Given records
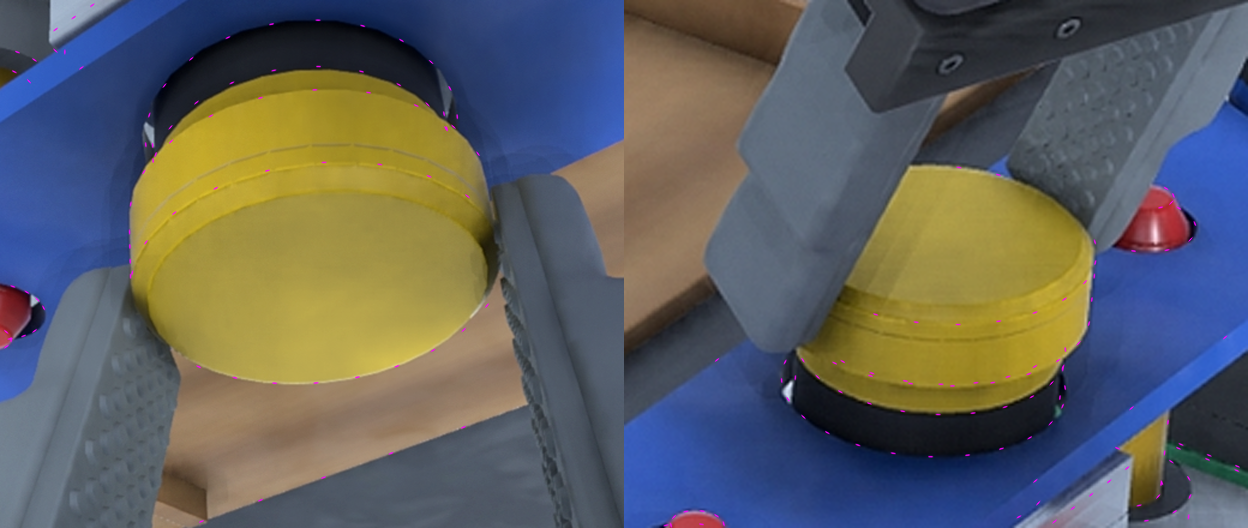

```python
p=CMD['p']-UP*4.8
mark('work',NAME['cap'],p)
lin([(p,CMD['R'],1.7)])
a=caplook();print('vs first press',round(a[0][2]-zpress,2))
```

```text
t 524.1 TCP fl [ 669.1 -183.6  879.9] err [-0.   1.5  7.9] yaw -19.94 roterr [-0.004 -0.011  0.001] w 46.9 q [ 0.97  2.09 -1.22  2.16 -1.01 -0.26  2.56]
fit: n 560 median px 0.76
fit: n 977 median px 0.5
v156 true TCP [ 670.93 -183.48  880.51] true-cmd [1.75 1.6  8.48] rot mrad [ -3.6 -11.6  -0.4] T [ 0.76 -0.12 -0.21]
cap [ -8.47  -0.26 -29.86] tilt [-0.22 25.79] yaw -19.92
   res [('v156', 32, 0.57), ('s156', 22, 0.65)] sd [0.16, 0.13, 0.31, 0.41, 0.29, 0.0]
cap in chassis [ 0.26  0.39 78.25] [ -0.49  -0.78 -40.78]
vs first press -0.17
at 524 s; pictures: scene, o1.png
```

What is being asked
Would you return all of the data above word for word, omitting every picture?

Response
```python
p=CMD['p']-UP*4.8
mark('work',NAME['cap'],p)
lin([(p,CMD['R'],1.7)])
a=caplook();print('vs first press',round(a[0][2]-zpress,2))
```

```text
t 524.1 TCP fl [ 669.1 -183.6  879.9] err [-0.   1.5  7.9] yaw -19.94 roterr [-0.004 -0.011  0.001] w 46.9 q [ 0.97  2.09 -1.22  2.16 -1.01 -0.26  2.56]
fit: n 560 median px 0.76
fit: n 977 median px 0.5
v156 true TCP [ 670.93 -183.48  880.51] true-cmd [1.75 1.6  8.48] rot mrad [ -3.6 -11.6  -0.4] T [ 0.76 -0.12 -0.21]
cap [ -8.47  -0.26 -29.86] tilt [-0.22 25.79] yaw -19.92
   res [('v156', 32, 0.57), ('s156', 22, 0.65)] sd [0.16, 0.13, 0.31, 0.41, 0.29, 0.0]
cap in chassis [ 0.26  0.39 78.25] [ -0.49  -0.78 -40.78]
vs first press -0.17
at 524 s; pictures: scene, o1.png
```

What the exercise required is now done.